The related results were published in Nature Communications under the title "General framework for E(3)-equivariant neural network representation of density functional theory Hamiltonian".
Paper link:
https://www.nature.com/articles/s41467-023-38468-8

With the continuous optimization of the theoretical framework, DeepH has achieved comprehensive coverage from non-magnetic to magnetic materials, and has also achieved significant improvements in prediction accuracy.In this context, the research team of Xu Yong and Duan Wenhui further used the DeepH method to construct a DeepH general material model.The model is able to cope with material systems containing multiple elements and complex atomic structures, and demonstrates excellent accuracy in predicting material properties.

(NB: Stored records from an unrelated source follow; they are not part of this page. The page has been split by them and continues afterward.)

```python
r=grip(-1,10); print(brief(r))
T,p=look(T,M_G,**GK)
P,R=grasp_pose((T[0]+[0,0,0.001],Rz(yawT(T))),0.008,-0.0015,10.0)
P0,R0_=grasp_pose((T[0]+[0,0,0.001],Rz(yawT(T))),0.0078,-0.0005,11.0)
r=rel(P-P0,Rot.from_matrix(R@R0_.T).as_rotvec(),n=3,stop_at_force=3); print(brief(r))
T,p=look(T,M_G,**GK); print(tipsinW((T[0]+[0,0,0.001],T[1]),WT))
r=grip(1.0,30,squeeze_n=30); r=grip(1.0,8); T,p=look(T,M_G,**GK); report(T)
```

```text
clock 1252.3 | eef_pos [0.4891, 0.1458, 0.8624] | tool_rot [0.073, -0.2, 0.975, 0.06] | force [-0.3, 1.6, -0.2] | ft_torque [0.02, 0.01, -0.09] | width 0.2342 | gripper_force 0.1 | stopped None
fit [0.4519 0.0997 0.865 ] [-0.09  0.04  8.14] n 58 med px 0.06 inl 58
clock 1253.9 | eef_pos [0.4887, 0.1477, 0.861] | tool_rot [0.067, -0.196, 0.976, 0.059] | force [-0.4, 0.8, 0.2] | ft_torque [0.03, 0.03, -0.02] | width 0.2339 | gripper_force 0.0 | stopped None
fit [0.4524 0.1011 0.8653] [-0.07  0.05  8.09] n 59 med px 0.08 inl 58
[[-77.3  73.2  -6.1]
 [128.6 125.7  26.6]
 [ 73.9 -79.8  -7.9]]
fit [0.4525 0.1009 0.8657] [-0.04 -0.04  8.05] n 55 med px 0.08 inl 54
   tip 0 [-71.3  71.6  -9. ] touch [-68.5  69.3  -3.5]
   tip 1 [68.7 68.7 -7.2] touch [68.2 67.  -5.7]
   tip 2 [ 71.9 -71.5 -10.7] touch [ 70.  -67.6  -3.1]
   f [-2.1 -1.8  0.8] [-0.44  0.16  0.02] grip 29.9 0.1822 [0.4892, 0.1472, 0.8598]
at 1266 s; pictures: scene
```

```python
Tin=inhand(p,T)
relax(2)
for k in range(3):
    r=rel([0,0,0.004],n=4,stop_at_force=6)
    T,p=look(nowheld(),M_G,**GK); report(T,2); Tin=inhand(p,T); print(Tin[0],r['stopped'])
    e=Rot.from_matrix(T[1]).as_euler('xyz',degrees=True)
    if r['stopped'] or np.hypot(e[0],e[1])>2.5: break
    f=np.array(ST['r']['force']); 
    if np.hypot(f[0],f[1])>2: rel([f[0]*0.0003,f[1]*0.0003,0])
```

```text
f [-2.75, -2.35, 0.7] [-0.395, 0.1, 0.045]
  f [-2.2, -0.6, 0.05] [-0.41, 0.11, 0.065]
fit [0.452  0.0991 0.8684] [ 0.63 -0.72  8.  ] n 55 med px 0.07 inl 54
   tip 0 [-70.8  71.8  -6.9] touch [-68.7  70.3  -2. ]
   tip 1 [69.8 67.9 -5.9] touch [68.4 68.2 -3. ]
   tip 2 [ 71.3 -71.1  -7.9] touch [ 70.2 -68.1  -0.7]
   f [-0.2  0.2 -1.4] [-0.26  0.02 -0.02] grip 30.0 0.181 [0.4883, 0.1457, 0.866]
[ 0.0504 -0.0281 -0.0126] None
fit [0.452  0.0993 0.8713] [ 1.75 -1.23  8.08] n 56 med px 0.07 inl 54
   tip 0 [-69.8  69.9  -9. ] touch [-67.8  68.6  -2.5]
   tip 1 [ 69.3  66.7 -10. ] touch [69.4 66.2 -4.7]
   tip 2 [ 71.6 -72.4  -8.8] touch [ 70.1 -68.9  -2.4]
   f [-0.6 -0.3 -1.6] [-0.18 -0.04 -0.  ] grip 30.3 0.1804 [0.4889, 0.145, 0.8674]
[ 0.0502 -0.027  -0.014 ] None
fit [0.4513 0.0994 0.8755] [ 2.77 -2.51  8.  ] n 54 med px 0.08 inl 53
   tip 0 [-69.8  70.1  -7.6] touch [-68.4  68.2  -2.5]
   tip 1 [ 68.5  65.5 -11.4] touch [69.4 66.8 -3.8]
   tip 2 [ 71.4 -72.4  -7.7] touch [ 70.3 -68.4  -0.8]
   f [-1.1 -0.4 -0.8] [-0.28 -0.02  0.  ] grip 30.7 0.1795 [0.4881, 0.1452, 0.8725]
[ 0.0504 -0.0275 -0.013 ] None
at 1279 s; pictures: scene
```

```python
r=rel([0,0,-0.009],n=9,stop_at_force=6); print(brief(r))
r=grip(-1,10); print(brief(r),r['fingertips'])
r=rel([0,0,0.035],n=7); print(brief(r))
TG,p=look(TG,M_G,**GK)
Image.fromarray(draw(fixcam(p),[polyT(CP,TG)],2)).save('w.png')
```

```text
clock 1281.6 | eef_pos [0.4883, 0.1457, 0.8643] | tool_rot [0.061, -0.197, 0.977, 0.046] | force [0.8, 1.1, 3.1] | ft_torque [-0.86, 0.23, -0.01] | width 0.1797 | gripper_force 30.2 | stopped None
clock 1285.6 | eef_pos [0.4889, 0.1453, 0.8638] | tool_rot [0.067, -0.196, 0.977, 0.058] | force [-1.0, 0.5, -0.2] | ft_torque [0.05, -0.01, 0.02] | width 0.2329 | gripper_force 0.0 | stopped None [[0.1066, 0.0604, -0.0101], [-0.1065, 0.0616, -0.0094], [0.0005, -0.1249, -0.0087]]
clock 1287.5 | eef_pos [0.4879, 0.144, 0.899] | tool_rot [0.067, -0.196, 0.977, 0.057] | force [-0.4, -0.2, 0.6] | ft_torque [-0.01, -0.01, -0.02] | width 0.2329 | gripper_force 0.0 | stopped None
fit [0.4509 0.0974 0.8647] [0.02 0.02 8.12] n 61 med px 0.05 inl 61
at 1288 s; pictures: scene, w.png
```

The relevant research results were published in Science Bulletin under the title "Universal materials model of deep-learning density functional theory Hamiltonian".
Paper link:
https://doi.org/10.1016/j.scib.2024.06.011

Now, the research group of Xu Yong and Duan Wenhui has organically combined the neural network algorithm with the DFT algorithm, opening up a new path for the development of deep learning DFT methods. Undoubtedly, with the continuous advancement of deep neural network algorithms and the establishment of larger data sets, AI will become more intelligent, and it is likely that in the near future, first-principles calculations, material discovery, and design will all be performed by neural networks. This indicates that AI will lead materials science into a new data-driven era.